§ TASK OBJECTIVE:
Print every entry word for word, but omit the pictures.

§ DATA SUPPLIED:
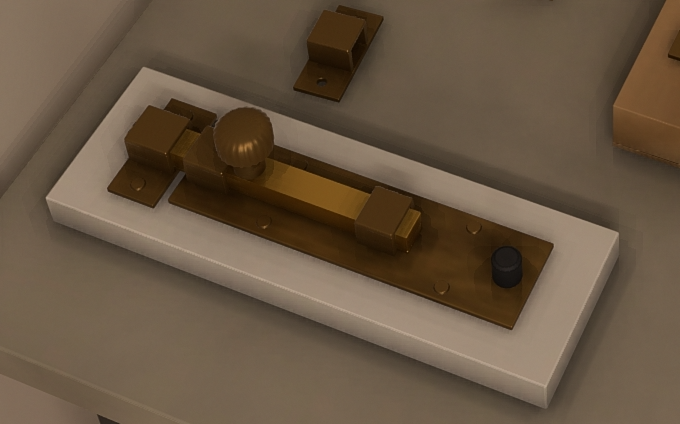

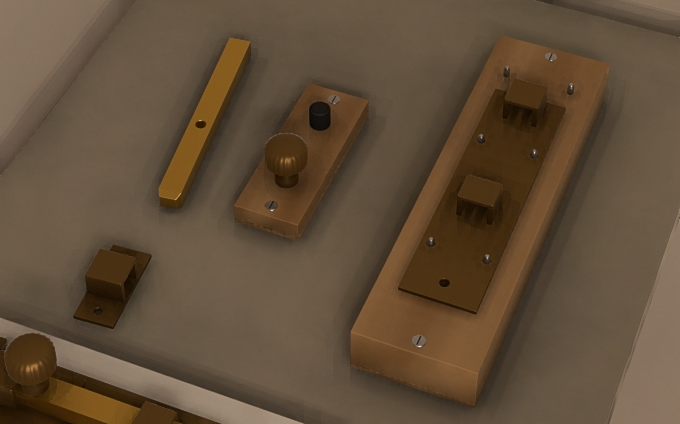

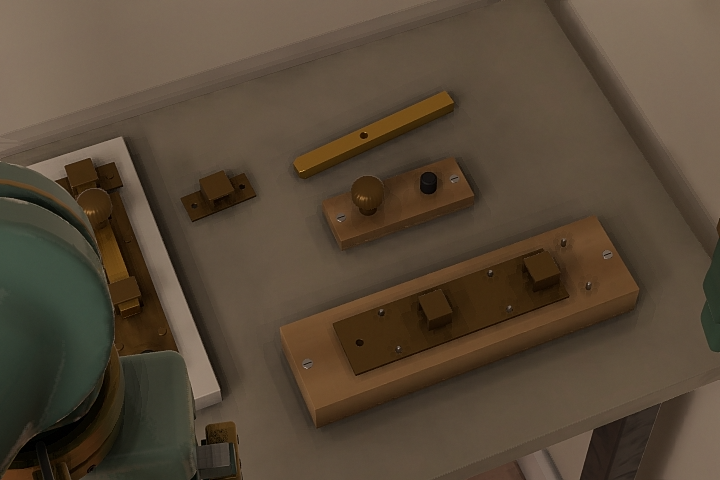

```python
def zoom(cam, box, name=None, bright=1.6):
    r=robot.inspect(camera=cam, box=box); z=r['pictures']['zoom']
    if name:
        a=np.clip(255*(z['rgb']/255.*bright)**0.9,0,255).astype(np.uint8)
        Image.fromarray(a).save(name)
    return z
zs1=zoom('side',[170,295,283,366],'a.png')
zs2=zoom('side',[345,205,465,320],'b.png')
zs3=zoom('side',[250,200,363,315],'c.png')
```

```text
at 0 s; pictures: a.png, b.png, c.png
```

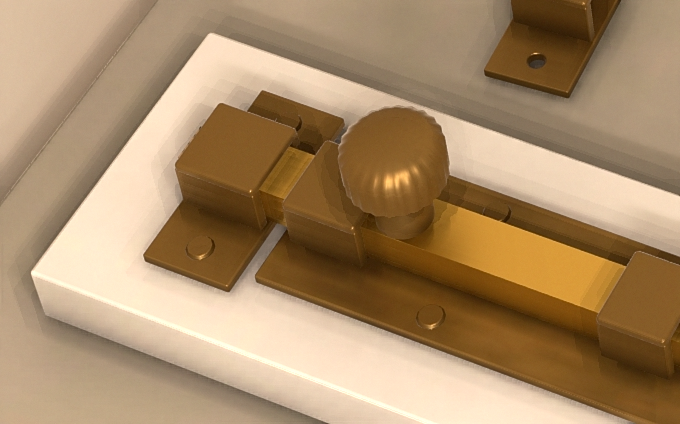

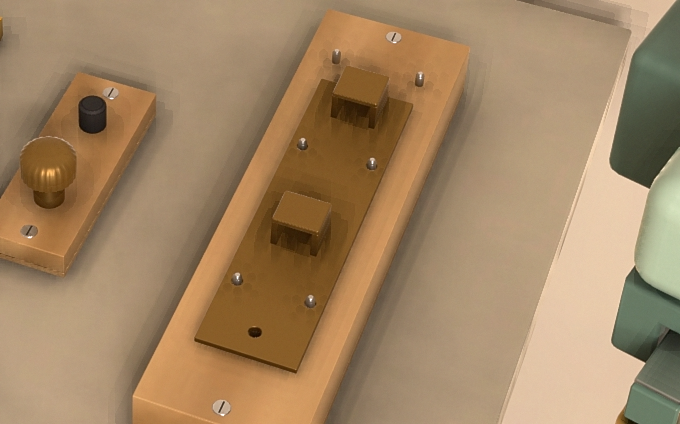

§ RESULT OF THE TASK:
```python
def zoom(cam, box, name=None, bright=1.6):
    r=robot.inspect(camera=cam, box=box); z=r['pictures']['zoom']
    if name:
        a=np.clip(255*(z['rgb']/255.*bright)**0.9,0,255).astype(np.uint8)
        Image.fromarray(a).save(name)
    return z
zs1=zoom('side',[170,295,283,366],'a.png')
zs2=zoom('side',[345,205,465,320],'b.png')
zs3=zoom('side',[250,200,363,315],'c.png')
```

```text
at 0 s; pictures: a.png, b.png, c.png
```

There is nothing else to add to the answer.